At Moody
Aldrich Partners (MAP), our primary guiding principle is the concept of value - buying companies when their shares are misunderstood or inappropriately appraised by the marketplace. History and academic studies support our belief that value investing offers the most advantageous balance between risk and reward. Using conventional definitions, a MAP study beginning in 1970 found that an index of value stocks grew by a compound annual rate of return of 13.2% through the end of 2006 compared to just 9.3% for an index of growth stocks. These superior returns were achieved at lower risk levels.

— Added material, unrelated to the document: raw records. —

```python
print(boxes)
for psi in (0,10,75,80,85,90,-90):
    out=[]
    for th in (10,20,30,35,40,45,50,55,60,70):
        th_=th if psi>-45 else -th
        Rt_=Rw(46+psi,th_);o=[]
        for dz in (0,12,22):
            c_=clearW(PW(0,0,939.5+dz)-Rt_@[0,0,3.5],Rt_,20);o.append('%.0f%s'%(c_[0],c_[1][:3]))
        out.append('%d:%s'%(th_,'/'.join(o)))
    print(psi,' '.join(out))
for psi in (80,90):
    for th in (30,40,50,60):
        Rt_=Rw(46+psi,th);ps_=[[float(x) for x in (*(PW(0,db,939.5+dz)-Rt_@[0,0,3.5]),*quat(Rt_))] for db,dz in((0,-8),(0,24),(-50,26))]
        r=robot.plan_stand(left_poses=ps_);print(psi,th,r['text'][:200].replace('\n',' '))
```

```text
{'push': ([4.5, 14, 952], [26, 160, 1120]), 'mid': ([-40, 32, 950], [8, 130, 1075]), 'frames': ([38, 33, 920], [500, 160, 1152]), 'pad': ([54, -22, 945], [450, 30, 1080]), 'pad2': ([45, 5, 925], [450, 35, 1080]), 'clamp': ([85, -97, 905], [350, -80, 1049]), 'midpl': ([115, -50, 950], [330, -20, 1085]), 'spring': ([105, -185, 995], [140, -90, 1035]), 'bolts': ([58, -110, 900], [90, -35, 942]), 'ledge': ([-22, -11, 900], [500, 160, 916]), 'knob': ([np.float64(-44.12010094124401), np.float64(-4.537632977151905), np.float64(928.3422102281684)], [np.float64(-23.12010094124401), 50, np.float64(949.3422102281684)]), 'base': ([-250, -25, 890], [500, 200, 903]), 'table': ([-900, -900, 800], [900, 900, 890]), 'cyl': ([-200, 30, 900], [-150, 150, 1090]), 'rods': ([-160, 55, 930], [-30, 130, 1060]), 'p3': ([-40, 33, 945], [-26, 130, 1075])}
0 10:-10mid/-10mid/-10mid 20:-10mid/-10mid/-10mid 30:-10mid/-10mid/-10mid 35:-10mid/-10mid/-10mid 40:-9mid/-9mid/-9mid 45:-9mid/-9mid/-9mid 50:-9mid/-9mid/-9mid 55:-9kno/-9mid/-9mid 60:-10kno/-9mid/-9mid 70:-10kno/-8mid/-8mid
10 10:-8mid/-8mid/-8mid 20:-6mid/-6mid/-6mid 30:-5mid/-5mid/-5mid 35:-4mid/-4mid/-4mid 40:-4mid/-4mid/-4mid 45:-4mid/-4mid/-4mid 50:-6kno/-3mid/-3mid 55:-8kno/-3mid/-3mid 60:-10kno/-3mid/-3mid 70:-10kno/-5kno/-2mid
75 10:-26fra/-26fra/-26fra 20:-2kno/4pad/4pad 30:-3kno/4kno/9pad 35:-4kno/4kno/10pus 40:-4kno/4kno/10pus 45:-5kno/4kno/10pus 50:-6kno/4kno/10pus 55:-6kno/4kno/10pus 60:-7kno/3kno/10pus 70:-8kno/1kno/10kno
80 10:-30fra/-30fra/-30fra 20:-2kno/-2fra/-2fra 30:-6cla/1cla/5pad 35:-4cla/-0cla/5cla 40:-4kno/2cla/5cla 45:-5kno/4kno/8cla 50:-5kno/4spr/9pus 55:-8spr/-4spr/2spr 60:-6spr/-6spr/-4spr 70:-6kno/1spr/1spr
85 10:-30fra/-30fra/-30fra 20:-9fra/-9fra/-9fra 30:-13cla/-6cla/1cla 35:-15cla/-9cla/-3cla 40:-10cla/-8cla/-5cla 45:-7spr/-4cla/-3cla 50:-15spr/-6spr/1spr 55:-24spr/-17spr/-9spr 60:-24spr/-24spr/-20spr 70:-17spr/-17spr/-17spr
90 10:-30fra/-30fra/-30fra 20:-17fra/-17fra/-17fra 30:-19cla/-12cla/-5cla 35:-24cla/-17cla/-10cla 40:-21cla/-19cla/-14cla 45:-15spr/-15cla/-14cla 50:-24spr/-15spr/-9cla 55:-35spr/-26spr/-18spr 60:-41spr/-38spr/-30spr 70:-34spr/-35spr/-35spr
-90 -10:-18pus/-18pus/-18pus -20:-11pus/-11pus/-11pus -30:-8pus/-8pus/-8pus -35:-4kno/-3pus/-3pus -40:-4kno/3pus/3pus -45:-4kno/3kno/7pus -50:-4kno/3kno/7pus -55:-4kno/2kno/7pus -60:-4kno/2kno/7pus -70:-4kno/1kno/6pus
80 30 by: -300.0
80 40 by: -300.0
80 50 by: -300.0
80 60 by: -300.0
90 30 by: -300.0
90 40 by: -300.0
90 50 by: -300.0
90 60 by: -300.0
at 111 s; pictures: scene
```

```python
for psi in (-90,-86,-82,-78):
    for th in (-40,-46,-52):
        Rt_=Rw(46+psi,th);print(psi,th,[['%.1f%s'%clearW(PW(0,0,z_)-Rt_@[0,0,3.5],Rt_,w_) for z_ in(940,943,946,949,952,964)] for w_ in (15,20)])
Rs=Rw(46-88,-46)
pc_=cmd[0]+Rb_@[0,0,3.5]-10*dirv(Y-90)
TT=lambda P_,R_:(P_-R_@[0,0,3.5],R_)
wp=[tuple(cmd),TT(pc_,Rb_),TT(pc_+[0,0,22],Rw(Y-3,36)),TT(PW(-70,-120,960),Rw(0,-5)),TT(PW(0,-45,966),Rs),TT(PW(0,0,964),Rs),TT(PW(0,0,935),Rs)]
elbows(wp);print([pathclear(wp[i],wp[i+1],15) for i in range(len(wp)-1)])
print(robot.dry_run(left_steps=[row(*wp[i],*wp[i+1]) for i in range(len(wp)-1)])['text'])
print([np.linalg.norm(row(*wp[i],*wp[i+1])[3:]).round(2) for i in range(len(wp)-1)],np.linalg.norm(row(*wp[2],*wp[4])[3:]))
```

At MAP, we go beyond conventional measures of value that point to statistical cheapness and identify misunderstood companies where disconnects exist between price and value. Our responsibility is to position client portfolios to benefit when the market naturally corrects these inefficiencies. Experience has shown that some of the most misunderstood and undervalued ideas can be found among small and mid sized companies and certain special situations experiencing positive change. We also find opportunity among neglected, out-of-favor stocks whose prices exhibit low expectations. When those expectations prove to be overly pessimistic these companies provide good downside protection and high return potential. Conversely, prices for broadly popular stocks often are supported by high expectations creating vulnerability when those expectations prove too ambitious.
We focus our company specific research on opportunities that are mis-priced then we consider investment timeliness. Inherent in value investing is an element of time risk. We have found that applying earnings estimate momentum to the selection and sale of value stocks can reduce time risk, help avoid value traps, and enhance returns.